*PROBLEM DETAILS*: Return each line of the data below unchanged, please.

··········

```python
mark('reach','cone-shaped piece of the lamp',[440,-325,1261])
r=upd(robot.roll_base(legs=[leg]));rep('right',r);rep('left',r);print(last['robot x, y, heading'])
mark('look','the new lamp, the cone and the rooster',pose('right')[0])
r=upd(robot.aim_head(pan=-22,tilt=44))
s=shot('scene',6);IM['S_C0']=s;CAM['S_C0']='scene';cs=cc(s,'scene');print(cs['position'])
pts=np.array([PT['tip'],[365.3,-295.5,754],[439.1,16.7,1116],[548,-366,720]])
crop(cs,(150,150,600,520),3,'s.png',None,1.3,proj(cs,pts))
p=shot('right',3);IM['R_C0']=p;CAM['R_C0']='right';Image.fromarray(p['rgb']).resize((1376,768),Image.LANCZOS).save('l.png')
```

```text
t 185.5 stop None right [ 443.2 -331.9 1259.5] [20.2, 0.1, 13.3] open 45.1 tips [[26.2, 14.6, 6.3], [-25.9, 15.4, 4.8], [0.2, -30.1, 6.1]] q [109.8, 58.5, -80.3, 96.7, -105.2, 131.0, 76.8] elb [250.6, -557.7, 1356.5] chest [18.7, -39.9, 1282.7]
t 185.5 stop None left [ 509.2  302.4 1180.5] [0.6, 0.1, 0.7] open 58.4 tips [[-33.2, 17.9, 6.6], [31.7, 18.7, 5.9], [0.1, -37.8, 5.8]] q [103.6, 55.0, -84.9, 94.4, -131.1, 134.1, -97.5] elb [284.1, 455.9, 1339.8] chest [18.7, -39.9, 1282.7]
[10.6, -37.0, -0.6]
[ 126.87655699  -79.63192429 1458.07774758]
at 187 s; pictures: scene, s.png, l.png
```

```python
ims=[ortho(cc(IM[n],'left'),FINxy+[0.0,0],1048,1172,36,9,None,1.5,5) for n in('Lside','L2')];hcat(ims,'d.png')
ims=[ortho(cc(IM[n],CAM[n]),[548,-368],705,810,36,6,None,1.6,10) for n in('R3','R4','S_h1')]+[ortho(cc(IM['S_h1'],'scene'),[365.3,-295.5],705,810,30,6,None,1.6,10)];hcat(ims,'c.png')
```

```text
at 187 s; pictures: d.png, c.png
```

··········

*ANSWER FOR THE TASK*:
```python
mark('reach','cone-shaped piece of the lamp',[440,-325,1261])
r=upd(robot.roll_base(legs=[leg]));rep('right',r);rep('left',r);print(last['robot x, y, heading'])
mark('look','the new lamp, the cone and the rooster',pose('right')[0])
r=upd(robot.aim_head(pan=-22,tilt=44))
s=shot('scene',6);IM['S_C0']=s;CAM['S_C0']='scene';cs=cc(s,'scene');print(cs['position'])
pts=np.array([PT['tip'],[365.3,-295.5,754],[439.1,16.7,1116],[548,-366,720]])
crop(cs,(150,150,600,520),3,'s.png',None,1.3,proj(cs,pts))
p=shot('right',3);IM['R_C0']=p;CAM['R_C0']='right';Image.fromarray(p['rgb']).resize((1376,768),Image.LANCZOS).save('l.png')
```

```text
t 185.5 stop None right [ 443.2 -331.9 1259.5] [20.2, 0.1, 13.3] open 45.1 tips [[26.2, 14.6, 6.3], [-25.9, 15.4, 4.8], [0.2, -30.1, 6.1]] q [109.8, 58.5, -80.3, 96.7, -105.2, 131.0, 76.8] elb [250.6, -557.7, 1356.5] chest [18.7, -39.9, 1282.7]
t 185.5 stop None left [ 509.2  302.4 1180.5] [0.6, 0.1, 0.7] open 58.4 tips [[-33.2, 17.9, 6.6], [31.7, 18.7, 5.9], [0.1, -37.8, 5.8]] q [103.6, 55.0, -84.9, 94.4, -131.1, 134.1, -97.5] elb [284.1, 455.9, 1339.8] chest [18.7, -39.9, 1282.7]
[10.6, -37.0, -0.6]
[ 126.87655699  -79.63192429 1458.07774758]
at 187 s; pictures: scene, s.png, l.png
```

```python
ims=[ortho(cc(IM[n],'left'),FINxy+[0.0,0],1048,1172,36,9,None,1.5,5) for n in('Lside','L2')];hcat(ims,'d.png')
ims=[ortho(cc(IM[n],CAM[n]),[548,-368],705,810,36,6,None,1.6,10) for n in('R3','R4','S_h1')]+[ortho(cc(IM['S_h1'],'scene'),[365.3,-295.5],705,810,30,6,None,1.6,10)];hcat(ims,'c.png')
```

```text
at 187 s; pictures: d.png, c.png
```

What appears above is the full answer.